ANTI-ESTABLISHMENT
Quitting the EU could cost Britain access to the EU's trade barrier-free single market and mean it must seek new trade accords with countries around the world. President Barack Obama says it would be at the "back of a queue" for a U.S. pact.
The EU for its part must absorb the blow at a time when it is struggling to climb out of financial crisis, deal with unprecedented migration and respond to a resurgent Russia.
It faces the loss not only of its most free-market proponent but also a U.N. Security Council veto and one of its most powerful armies. In one go, the bloc will lose around a sixth of its total economic output.
Cameron is expected to formally report the result to his European counterparts within days.
The British leader called the referendum in 2013 in a bid to head off pressure from domestic eurosceptics, above all within his own party. Initially billed as an easy ride, the vote will now be his likely political epitaph. Party rival Boris Johnson, the former London mayor who became the most recognisable face of the "leave" camp, is now widely tipped to seek his job.
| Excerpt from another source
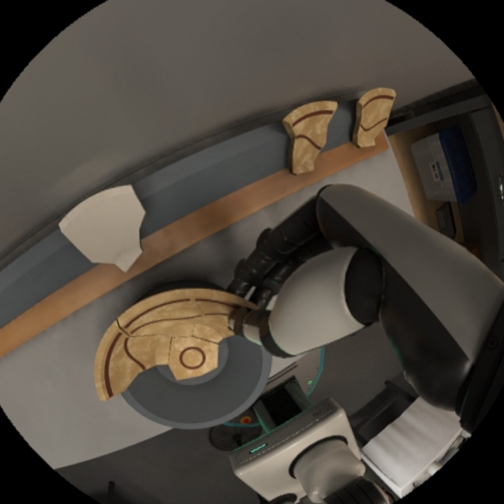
In the end, the pro-EU camp was powerless to stop a tide of anti-establishment feeling and disenchantment with a Europe that many Britons see as remote, bureaucratic and mired in permanent crises.
Britain, which joined the then European Economic Community (EEC) in 1973, has always been an ambivalent member. A firm supporter of free trade, tearing down internal economic barriers and expanding the EU to take in ex-communist eastern states, it opted out of joining the euro single currency or the Schengen border-free zone.
Cameron's ruling Conservatives in particular have risked being torn apart by euroscepticism for generations.
World leaders including Obama, Chinese President Xi Jinping, German Chancellor Angela Merkel, NATO and Commonwealth governments had all urged a "Remain" vote, saying Britain would be stronger and more influential in the EU than outside.
The four-month campaign was among the divisive ever waged in Britain, with accusations of lying and scare-mongering on both sides and rows on immigration which critics said at times unleashed overt racism.
A pro-EU member of parliament was stabbed and shot to death in the street a week ago by an attacker who later told a court his name was "Death to traitors, freedom for Britain".
The campaign also revealed deeper splits in British society, with the pro-Brexit side drawing support from millions of voters who felt left behind by globalisation and believed they saw no benefits from Britain's ethnic diversity and free-market economy.
Older voters backed Brexit; the young mainly wanted to stay in.
"People are concerned about how they have been treated with austerity and how their wages have been frozen for about seven years," said John McDonnell, finance spokesman for the opposition Labour Party, which had favoured a Remain vote.
"A lot of people's grievances have come out and we have got to start listening to them."